Can you render serialized JSON text blob to a visual with your brain only? The model can't do anything better than this - no harness means no tool at all, no way to e.g. implement a visualizer in whatever programming language and run it.
Why don't human testers receive the same JSON text blob and no visualizers? It's like giving human testers a harness (a playable visualizer), but deliberately cripples it for the model.
Also, if it makes that big of a difference, then make a renderer for your agent that looks like the web page and have it solve them in the graphical interface and funnel the results to the API. I guarantee you won't get better performance, because the AGI is going to have to "understand" the raw data can be represented as a 2D matrix regardless of whether it gets a 2D matrix of pixels or a 2D matrix of enumeration in JSON. If anything, that makes it a more difficult problem for a AI system that "speaks" in tokens.
This is already a solved benchmark. That's why scoring is so convoluted and a self proclaimed Agent benchmark won't allow basic agent tools. ARC has always been a bit of a nothing burger of a benchmark but this takes the cake.
[1] https://arcprize.org/media/ARC_AGI_3_Technical_Report.pdf
This is with a harness that has been designed to tackle "a small set of public environments: ls20, ft09, and vc33" (of the arc-agi-3 challenge), yet it looks like it does not solve the full arc-agi-3 benchmark, just some of them.
>We then tested the harnesses on the full public set (which researchers did not have access to at the time)
> We then tested the harnesses on the full public set (which researchers did not have access to at the time). We found extreme bimodal performance across the two sets, controlling for the same frontier model...
The harness only transfers to like-environments and the intelligence for those specific games is baked into the harness by the humans who coded it for this specific challenge.
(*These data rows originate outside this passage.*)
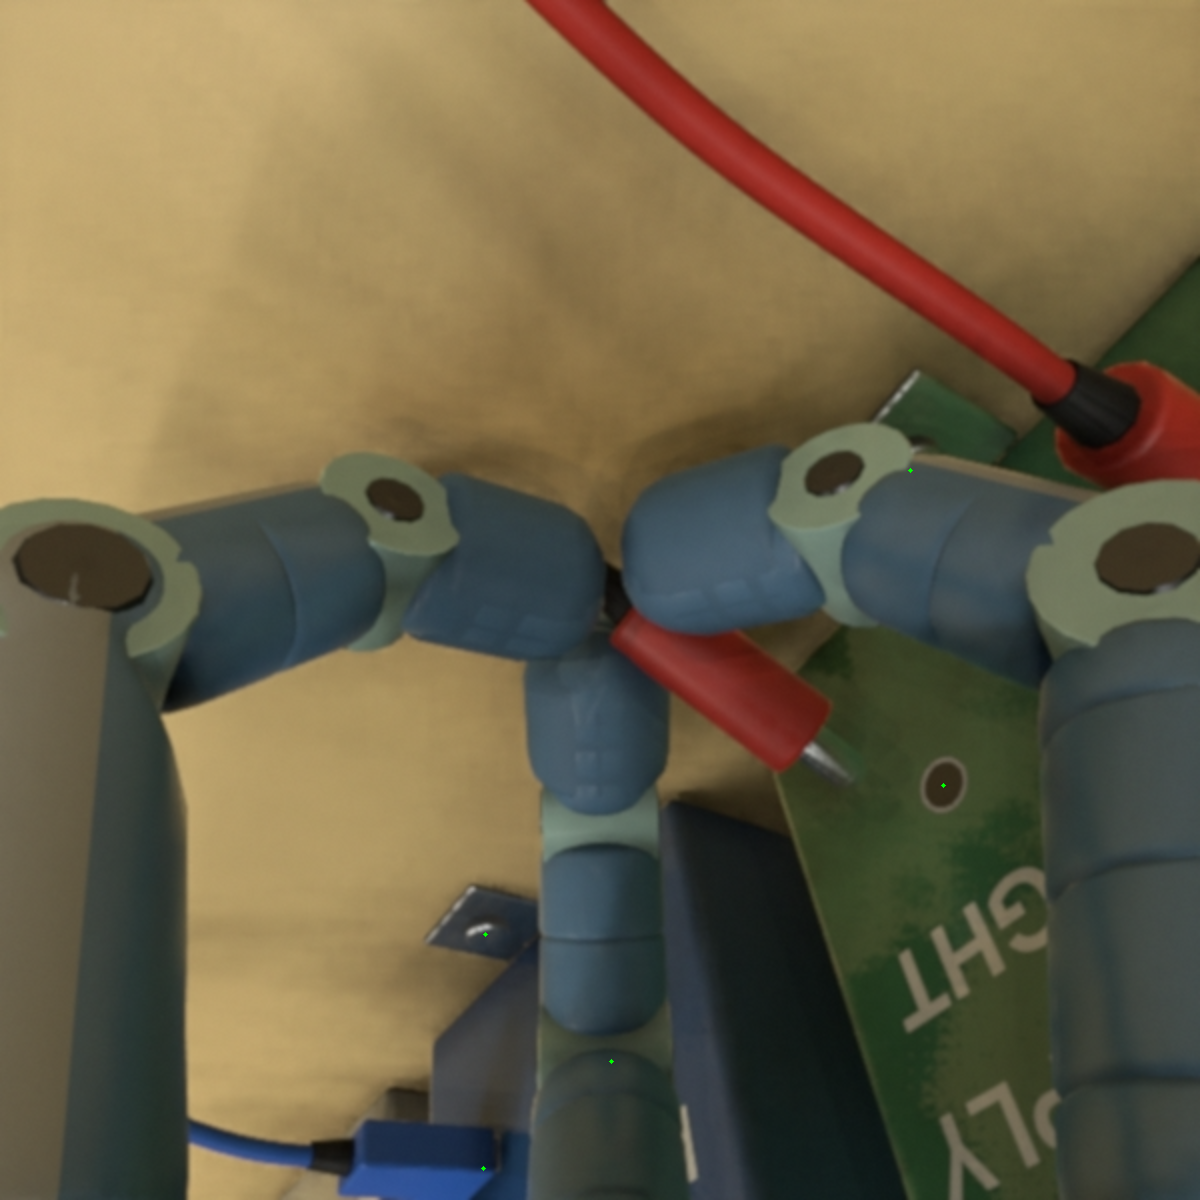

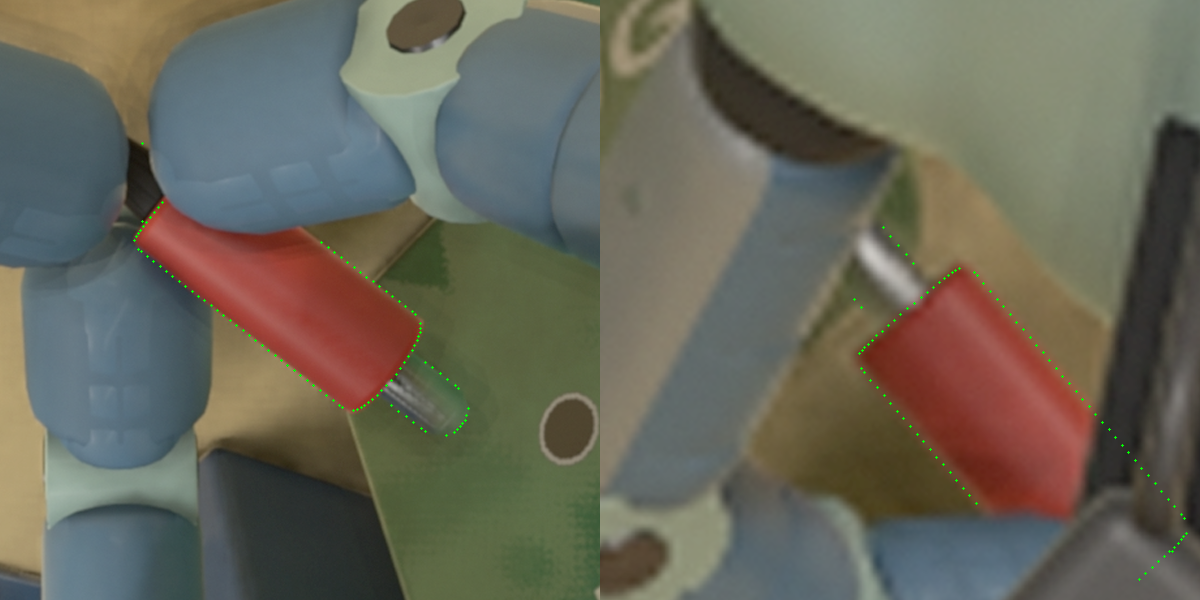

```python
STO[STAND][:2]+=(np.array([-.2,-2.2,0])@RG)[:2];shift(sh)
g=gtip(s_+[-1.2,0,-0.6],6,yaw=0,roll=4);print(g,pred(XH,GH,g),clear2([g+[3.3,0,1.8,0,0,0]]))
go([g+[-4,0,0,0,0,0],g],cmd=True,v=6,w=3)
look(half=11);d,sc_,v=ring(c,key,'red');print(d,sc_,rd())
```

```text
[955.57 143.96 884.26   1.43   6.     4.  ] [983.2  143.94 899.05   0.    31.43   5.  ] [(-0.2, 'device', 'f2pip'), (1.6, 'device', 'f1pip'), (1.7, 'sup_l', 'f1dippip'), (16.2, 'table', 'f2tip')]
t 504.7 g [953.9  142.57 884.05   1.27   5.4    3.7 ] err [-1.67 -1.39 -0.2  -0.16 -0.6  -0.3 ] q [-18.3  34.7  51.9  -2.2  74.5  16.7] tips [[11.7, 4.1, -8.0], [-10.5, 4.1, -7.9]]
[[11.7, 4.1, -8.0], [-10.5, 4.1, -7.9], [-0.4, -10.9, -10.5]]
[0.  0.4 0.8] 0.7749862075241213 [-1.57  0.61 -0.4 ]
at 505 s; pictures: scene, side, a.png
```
The point of ARC-AGI is to test the intelligence of AI systems in novel, but simple, environments. Having a human give it more powerful tools in a harness defeats the purpose. You should go back and read the original ARC-AGI paper to see what this is about+. Are you upset about the benchmark because frontier LLM models do so poorly exhibiting the ability to generalize when the benchmarks are released?
Do you have a source for this? I would be very curious to see how top models do with vision.